October 25, 2007

With Reckless Abandon


Today’s suggestion is from Cereal Box Reader
"I would enjoy reading a meme about people’s abandoned books. The books that you start but don’t finish say as much about you as the ones you actually read, sometimes because of the books themselves or because of the circumstances that prevent you from finishing. So . . . what books have you abandoned and why?"

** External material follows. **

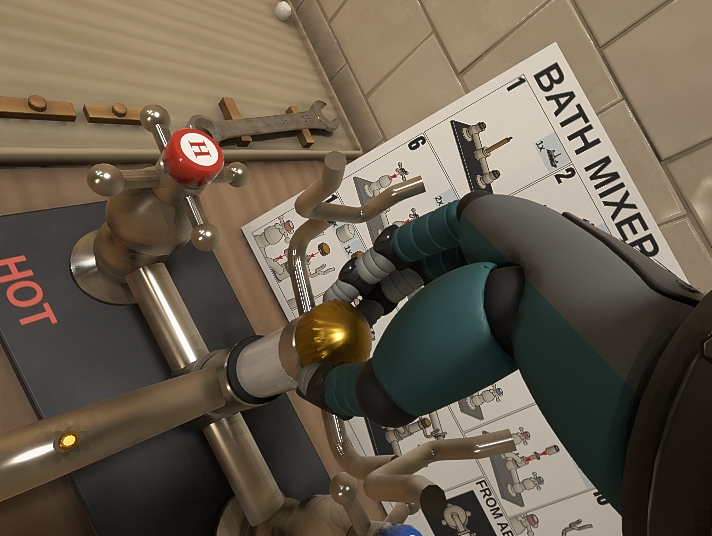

Well, what a co-winkiedink! I decided yesterday to abandon a challenge book. I've been reading Jonathan Strange and Mr. Norrell for at least two weeks and am barely halfway through it. I can see that it is a very cute book with lots to recommend it. For whatever reason I am not getting into it. And I've heard that it has a slump in the middle, right where I am. And I would need to finish it in a week for it to count for the RIP II Challenge, which is just not going to happen. So I decided that it is time to give up on it in hopes that I will pick it up in a couple of months. I want to give it all the credit it deserves.

There are many readers out there that shamelessly toss a book aside if it doesn't grab their attention within the first 50 pages but this is generally when I find a book of most interest. It's a fresh new story that I am unfamiliar with, or at least in this specific form. There is a little something in me that says I must finish something I have started. I hate to quit something that I voluntarily chose to do. Somehow I feel as if I have shirked my responsibility or something.

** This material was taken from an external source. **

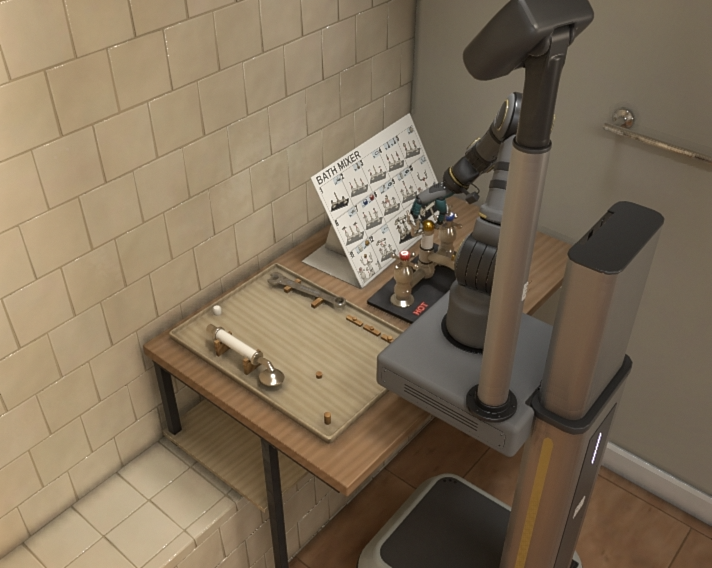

I have of course set books aside to finish "just after this one" only to never be picked up again. When this happens it generally is with a non-fiction. I have an extremely hard time getting through instructional books. If it doesn't have a plot I lose interest quickly.

6 comments:

Eva said...

I've abandoned two books this year: An Instance of the Fingerpost and Making War to Keep the Peace. The latter was a non-fiction, so I just read the intro and the conclusion and skimmed the rest (not original enough to keep me interested). The former just made me feel horrible every time I read it; I got halfway through, around page 350, but I just couldn't take it anymore.

1morechapter said...

I don't like to abandon books, either. If I did it would most likely be because of content.

Crafty Green Poet said...

I enjoyed Jonathan Strange and Mr Norrell though it is slow and very long which makes it seem challenging even if you are enjoying it...

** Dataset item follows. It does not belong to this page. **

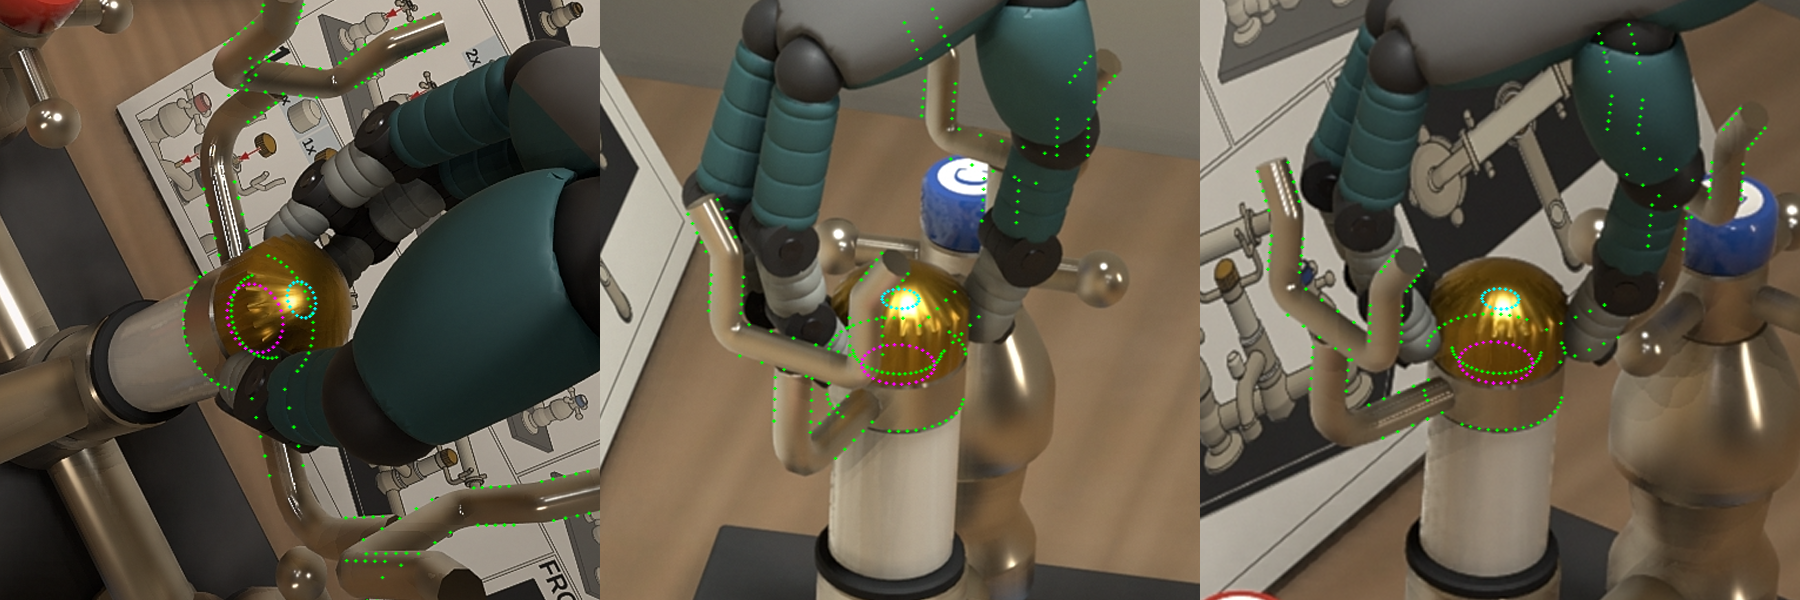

Susan Helene Gottfried said...

I have a hard time with nonfiction, too. It just doesn't speak to me the way fiction does. *sigh*

Petunia said...

Eva-while I really don't do it often, some books can be a pleasure to put down.

3M-I don't know that I have ever put down a book intentionally because of content though there have been a few that I wish I had.

Poet-it was the size that did it for me this time. I can't handle something that big right now.

Susan-I can be taught anything if it's wrapped up in a good story.

Anonymous said...

Odd, I don't think of non fiction as instruction, which I suppose it is.

I'll abandon a book. Occasionally it's a book I really love and I'm not sure why - I can't bear to have it end? But usually because I'm slogging through it and realize I don't care anything at all about what I'm reading. Life is too short and there are too many books I'm never going to be able to get to to waste too much time on a book that has no redeeming value to me.